The flu season that came weeks early in North Carolina and quickly built to the worst level in a decade may now be starting to peak.

But even if it is, the number of new cases is likely to stay unusually high for weeks to come, state epidemiologist Dr. Megan Davies said Thursday, just before the state’s weekly update of its flu statistics.

“It’s always dangerous to try and give predictions about flu season, but we seem to be at about the peak, if it follows the traditional patterns,” she said. “That peak should last about two to four weeks, and then gradually things should start to taper off, which would take four to six weeks.”

So far, 14 people across the state have been killed.

The signs that the season may be leveling off come from the number of new cases reported in a statewide surveillance network of emergency rooms and doctors’ offices, she said.

The volume of extra work for doctors this represents can be huge.
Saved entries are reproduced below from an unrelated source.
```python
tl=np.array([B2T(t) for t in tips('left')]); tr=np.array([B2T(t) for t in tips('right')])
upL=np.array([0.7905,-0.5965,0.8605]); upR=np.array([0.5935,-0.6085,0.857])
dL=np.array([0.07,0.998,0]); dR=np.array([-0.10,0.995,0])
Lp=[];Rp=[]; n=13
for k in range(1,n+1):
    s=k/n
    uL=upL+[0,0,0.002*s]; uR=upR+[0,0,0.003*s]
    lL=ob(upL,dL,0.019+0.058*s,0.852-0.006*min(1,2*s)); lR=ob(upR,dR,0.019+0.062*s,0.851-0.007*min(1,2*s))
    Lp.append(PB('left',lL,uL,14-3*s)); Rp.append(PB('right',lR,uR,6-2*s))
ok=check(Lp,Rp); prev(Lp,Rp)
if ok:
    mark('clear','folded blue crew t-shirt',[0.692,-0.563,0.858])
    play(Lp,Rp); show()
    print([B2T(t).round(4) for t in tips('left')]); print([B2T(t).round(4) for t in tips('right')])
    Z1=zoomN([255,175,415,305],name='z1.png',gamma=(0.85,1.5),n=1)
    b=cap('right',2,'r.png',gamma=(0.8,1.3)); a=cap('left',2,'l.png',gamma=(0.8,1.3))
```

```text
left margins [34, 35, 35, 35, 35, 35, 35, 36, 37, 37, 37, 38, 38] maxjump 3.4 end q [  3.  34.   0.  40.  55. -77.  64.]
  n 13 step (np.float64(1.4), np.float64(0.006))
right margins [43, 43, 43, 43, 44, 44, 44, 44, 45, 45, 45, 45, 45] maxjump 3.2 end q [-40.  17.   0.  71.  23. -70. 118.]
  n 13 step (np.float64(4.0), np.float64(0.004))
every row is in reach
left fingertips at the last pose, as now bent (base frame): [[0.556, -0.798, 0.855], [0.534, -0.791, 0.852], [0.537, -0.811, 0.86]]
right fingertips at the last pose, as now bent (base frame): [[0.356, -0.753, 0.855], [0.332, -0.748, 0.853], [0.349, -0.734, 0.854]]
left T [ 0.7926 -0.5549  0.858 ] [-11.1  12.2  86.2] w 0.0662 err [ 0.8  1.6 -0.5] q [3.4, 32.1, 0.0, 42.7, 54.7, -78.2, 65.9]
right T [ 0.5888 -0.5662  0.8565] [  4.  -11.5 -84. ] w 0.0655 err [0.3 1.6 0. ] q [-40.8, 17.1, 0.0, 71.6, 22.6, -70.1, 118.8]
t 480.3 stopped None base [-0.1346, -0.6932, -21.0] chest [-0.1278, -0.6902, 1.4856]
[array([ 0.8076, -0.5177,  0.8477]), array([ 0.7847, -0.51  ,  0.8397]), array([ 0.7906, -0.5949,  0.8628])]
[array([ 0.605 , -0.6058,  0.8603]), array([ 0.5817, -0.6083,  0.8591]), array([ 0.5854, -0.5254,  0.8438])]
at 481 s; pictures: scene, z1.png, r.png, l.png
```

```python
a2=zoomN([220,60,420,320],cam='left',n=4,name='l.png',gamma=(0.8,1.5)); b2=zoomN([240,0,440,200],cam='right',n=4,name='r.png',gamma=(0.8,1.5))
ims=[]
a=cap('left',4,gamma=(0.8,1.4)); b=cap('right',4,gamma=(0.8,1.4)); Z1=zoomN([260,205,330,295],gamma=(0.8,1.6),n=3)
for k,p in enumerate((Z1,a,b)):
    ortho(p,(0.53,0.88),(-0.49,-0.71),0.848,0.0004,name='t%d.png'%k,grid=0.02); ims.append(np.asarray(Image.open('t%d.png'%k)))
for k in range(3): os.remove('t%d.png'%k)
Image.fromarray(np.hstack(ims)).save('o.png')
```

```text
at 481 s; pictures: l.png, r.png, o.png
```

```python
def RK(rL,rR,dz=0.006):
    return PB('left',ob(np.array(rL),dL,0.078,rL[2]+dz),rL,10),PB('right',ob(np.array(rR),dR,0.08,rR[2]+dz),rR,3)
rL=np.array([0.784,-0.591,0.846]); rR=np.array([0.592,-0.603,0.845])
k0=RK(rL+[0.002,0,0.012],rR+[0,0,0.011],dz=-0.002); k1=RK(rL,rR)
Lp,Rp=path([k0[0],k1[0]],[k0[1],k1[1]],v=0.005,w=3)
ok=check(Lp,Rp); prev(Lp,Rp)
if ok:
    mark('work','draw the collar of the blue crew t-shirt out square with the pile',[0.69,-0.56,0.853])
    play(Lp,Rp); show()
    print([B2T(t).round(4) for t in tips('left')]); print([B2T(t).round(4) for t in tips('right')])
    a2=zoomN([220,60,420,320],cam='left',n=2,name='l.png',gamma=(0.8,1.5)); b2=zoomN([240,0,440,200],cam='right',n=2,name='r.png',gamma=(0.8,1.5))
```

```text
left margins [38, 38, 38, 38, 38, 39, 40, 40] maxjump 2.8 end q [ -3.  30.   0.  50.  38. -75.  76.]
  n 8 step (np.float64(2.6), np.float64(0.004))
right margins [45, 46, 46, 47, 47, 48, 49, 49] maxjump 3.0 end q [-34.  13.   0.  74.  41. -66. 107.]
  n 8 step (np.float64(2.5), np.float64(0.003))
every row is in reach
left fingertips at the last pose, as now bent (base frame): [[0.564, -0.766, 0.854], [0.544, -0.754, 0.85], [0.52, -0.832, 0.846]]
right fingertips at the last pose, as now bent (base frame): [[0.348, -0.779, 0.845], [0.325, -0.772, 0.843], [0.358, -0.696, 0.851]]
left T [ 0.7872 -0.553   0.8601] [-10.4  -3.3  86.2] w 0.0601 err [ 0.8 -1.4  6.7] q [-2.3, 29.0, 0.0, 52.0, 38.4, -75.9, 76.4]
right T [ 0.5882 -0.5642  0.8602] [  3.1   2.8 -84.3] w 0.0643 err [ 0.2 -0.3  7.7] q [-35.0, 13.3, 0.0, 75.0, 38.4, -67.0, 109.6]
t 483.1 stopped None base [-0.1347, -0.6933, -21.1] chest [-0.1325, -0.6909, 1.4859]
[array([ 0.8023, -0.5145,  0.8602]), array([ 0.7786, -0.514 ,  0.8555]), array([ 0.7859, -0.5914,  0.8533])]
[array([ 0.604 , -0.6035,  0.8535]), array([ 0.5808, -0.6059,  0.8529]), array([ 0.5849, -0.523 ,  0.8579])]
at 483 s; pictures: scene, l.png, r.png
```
Across the WakeMed healthcare system, for example, about 30 percent of all visitors to emergency rooms are there for flu-like illnesses (ILI), said Dominique Godfrey-Johnson, a WakeMed public health epidemiologist. ILI is a term for illnesses involving fever, cough and perhaps sore throat, and may include patients with respiratory problems similar to flu.

WakeMed alone has tested more than 400 patients who were positive for flu since the official start of the season in early October, said Godfrey-Johnson.

With so many patients carrying flu, the WakeMed hospital system announced Thursday that it would restrict the number and age of visitors beginning Monday. Duke University Health System enacted a similar policy earlier this week, and a host of other hospital systems across the state have done the same.

These are normal precautions for flu season, Davies said.

Even if the number of new cases has finally started to flatten, so much of the flu season remains that it still is smart for anyone over the age of six months to get vaccinated if they haven’t, she said. It takes about two weeks after getting the vaccine for immunity to build to full strength, but flu could still be a serious problem into March.

Vaccination and the flu?

A common complaint this year has come from people who got the vaccination but still got flu.

There are several reasons, but the main one is simply that the vaccine isn’t fully effective on everyone, Davies said. If, say, 20 percent of those vaccinated aren’t fully protected, that’s still a large number of people left vulnerable.

“It’s a numbers game and this year, with so much flu activity around, those who don’t get a strong immunity have a better chance of getting flu than they would in a light year,” she said.

At least five of the people across the state who have died from flu-related complications had received the vaccination, Davies said. All of those were over age 88, and it’s well-known that the vaccination is much less effective in the very old.

“And unfortunately, the strain that is most common this year is particularly dangerous for the elderly,” Davies said.

Also, many of those who got sick after getting the shot actually contracted some other respiratory problem with symptoms similar to those of flu, she said.